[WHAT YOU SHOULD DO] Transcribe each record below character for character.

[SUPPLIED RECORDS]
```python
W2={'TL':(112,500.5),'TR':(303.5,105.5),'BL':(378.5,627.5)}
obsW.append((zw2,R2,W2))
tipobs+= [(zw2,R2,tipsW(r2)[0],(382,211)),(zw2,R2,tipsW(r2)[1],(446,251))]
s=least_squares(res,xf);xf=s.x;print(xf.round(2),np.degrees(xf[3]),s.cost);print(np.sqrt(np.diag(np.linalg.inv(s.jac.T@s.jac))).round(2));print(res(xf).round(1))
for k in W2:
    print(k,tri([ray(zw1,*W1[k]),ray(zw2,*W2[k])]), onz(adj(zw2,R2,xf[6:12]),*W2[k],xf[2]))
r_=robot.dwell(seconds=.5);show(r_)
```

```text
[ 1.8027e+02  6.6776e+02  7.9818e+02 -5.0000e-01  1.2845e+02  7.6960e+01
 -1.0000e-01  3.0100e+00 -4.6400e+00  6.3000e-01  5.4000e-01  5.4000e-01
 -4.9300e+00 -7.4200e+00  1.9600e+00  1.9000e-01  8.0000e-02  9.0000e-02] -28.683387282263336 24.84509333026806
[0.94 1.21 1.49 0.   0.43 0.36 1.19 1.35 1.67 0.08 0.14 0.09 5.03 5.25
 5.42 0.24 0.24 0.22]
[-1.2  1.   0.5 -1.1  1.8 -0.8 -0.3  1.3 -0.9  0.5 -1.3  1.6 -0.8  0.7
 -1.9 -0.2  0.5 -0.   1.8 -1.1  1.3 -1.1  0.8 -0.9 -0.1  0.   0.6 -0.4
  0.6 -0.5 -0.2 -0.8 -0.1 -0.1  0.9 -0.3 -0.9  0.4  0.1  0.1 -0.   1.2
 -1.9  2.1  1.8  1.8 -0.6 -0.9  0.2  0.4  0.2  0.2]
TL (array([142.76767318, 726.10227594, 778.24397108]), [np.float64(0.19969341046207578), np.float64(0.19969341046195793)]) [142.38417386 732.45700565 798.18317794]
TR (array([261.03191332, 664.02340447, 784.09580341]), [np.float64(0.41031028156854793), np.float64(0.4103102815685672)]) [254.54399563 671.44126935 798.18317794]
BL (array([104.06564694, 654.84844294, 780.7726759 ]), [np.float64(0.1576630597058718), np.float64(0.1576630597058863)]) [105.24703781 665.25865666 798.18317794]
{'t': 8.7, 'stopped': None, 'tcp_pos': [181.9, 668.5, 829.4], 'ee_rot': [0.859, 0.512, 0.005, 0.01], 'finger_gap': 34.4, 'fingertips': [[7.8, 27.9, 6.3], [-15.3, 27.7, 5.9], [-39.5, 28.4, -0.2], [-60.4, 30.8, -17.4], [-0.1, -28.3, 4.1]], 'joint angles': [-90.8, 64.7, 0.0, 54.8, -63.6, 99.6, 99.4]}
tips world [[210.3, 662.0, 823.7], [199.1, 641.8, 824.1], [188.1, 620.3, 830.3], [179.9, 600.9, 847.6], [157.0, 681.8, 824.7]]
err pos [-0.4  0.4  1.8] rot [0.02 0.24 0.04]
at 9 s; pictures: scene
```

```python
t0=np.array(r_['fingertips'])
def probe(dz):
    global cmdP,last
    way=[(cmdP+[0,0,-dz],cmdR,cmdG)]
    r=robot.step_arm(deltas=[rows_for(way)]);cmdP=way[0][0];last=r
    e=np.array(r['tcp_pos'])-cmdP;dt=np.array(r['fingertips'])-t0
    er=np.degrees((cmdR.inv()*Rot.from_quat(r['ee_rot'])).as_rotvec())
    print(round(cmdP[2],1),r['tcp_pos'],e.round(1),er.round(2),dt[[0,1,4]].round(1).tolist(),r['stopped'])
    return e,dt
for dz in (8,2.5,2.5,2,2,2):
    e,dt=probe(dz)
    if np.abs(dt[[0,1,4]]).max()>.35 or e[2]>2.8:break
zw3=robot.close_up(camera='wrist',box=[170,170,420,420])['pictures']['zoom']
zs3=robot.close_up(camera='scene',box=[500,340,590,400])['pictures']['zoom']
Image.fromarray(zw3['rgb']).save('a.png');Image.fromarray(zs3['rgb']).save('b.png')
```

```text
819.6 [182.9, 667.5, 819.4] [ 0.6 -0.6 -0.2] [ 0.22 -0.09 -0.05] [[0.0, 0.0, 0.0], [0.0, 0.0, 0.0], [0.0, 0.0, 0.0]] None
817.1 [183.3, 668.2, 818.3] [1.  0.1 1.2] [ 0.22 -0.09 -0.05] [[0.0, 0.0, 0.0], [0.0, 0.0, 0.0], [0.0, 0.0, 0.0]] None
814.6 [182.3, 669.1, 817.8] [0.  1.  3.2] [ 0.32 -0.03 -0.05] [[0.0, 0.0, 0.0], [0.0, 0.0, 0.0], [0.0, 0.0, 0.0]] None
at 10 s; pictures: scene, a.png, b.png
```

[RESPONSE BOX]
```python
W2={'TL':(112,500.5),'TR':(303.5,105.5),'BL':(378.5,627.5)}
obsW.append((zw2,R2,W2))
tipobs+= [(zw2,R2,tipsW(r2)[0],(382,211)),(zw2,R2,tipsW(r2)[1],(446,251))]
s=least_squares(res,xf);xf=s.x;print(xf.round(2),np.degrees(xf[3]),s.cost);print(np.sqrt(np.diag(np.linalg.inv(s.jac.T@s.jac))).round(2));print(res(xf).round(1))
for k in W2:
    print(k,tri([ray(zw1,*W1[k]),ray(zw2,*W2[k])]), onz(adj(zw2,R2,xf[6:12]),*W2[k],xf[2]))
r_=robot.dwell(seconds=.5);show(r_)
```

```text
[ 1.8027e+02  6.6776e+02  7.9818e+02 -5.0000e-01  1.2845e+02  7.6960e+01
 -1.0000e-01  3.0100e+00 -4.6400e+00  6.3000e-01  5.4000e-01  5.4000e-01
 -4.9300e+00 -7.4200e+00  1.9600e+00  1.9000e-01  8.0000e-02  9.0000e-02] -28.683387282263336 24.84509333026806
[0.94 1.21 1.49 0.   0.43 0.36 1.19 1.35 1.67 0.08 0.14 0.09 5.03 5.25
 5.42 0.24 0.24 0.22]
[-1.2  1.   0.5 -1.1  1.8 -0.8 -0.3  1.3 -0.9  0.5 -1.3  1.6 -0.8  0.7
 -1.9 -0.2  0.5 -0.   1.8 -1.1  1.3 -1.1  0.8 -0.9 -0.1  0.   0.6 -0.4
  0.6 -0.5 -0.2 -0.8 -0.1 -0.1  0.9 -0.3 -0.9  0.4  0.1  0.1 -0.   1.2
 -1.9  2.1  1.8  1.8 -0.6 -0.9  0.2  0.4  0.2  0.2]
TL (array([142.76767318, 726.10227594, 778.24397108]), [np.float64(0.19969341046207578), np.float64(0.19969341046195793)]) [142.38417386 732.45700565 798.18317794]
TR (array([261.03191332, 664.02340447, 784.09580341]), [np.float64(0.41031028156854793), np.float64(0.4103102815685672)]) [254.54399563 671.44126935 798.18317794]
BL (array([104.06564694, 654.84844294, 780.7726759 ]), [np.float64(0.1576630597058718), np.float64(0.1576630597058863)]) [105.24703781 665.25865666 798.18317794]
{'t': 8.7, 'stopped': None, 'tcp_pos': [181.9, 668.5, 829.4], 'ee_rot': [0.859, 0.512, 0.005, 0.01], 'finger_gap': 34.4, 'fingertips': [[7.8, 27.9, 6.3], [-15.3, 27.7, 5.9], [-39.5, 28.4, -0.2], [-60.4, 30.8, -17.4], [-0.1, -28.3, 4.1]], 'joint angles': [-90.8, 64.7, 0.0, 54.8, -63.6, 99.6, 99.4]}
tips world [[210.3, 662.0, 823.7], [199.1, 641.8, 824.1], [188.1, 620.3, 830.3], [179.9, 600.9, 847.6], [157.0, 681.8, 824.7]]
err pos [-0.4  0.4  1.8] rot [0.02 0.24 0.04]
at 9 s; pictures: scene
```

```python
t0=np.array(r_['fingertips'])
def probe(dz):
    global cmdP,last
    way=[(cmdP+[0,0,-dz],cmdR,cmdG)]
    r=robot.step_arm(deltas=[rows_for(way)]);cmdP=way[0][0];last=r
    e=np.array(r['tcp_pos'])-cmdP;dt=np.array(r['fingertips'])-t0
    er=np.degrees((cmdR.inv()*Rot.from_quat(r['ee_rot'])).as_rotvec())
    print(round(cmdP[2],1),r['tcp_pos'],e.round(1),er.round(2),dt[[0,1,4]].round(1).tolist(),r['stopped'])
    return e,dt
for dz in (8,2.5,2.5,2,2,2):
    e,dt=probe(dz)
    if np.abs(dt[[0,1,4]]).max()>.35 or e[2]>2.8:break
zw3=robot.close_up(camera='wrist',box=[170,170,420,420])['pictures']['zoom']
zs3=robot.close_up(camera='scene',box=[500,340,590,400])['pictures']['zoom']
Image.fromarray(zw3['rgb']).save('a.png');Image.fromarray(zs3['rgb']).save('b.png')
```

```text
819.6 [182.9, 667.5, 819.4] [ 0.6 -0.6 -0.2] [ 0.22 -0.09 -0.05] [[0.0, 0.0, 0.0], [0.0, 0.0, 0.0], [0.0, 0.0, 0.0]] None
817.1 [183.3, 668.2, 818.3] [1.  0.1 1.2] [ 0.22 -0.09 -0.05] [[0.0, 0.0, 0.0], [0.0, 0.0, 0.0], [0.0, 0.0, 0.0]] None
814.6 [182.3, 669.1, 817.8] [0.  1.  3.2] [ 0.32 -0.03 -0.05] [[0.0, 0.0, 0.0], [0.0, 0.0, 0.0], [0.0, 0.0, 0.0]] None
at 10 s; pictures: scene, a.png, b.png
```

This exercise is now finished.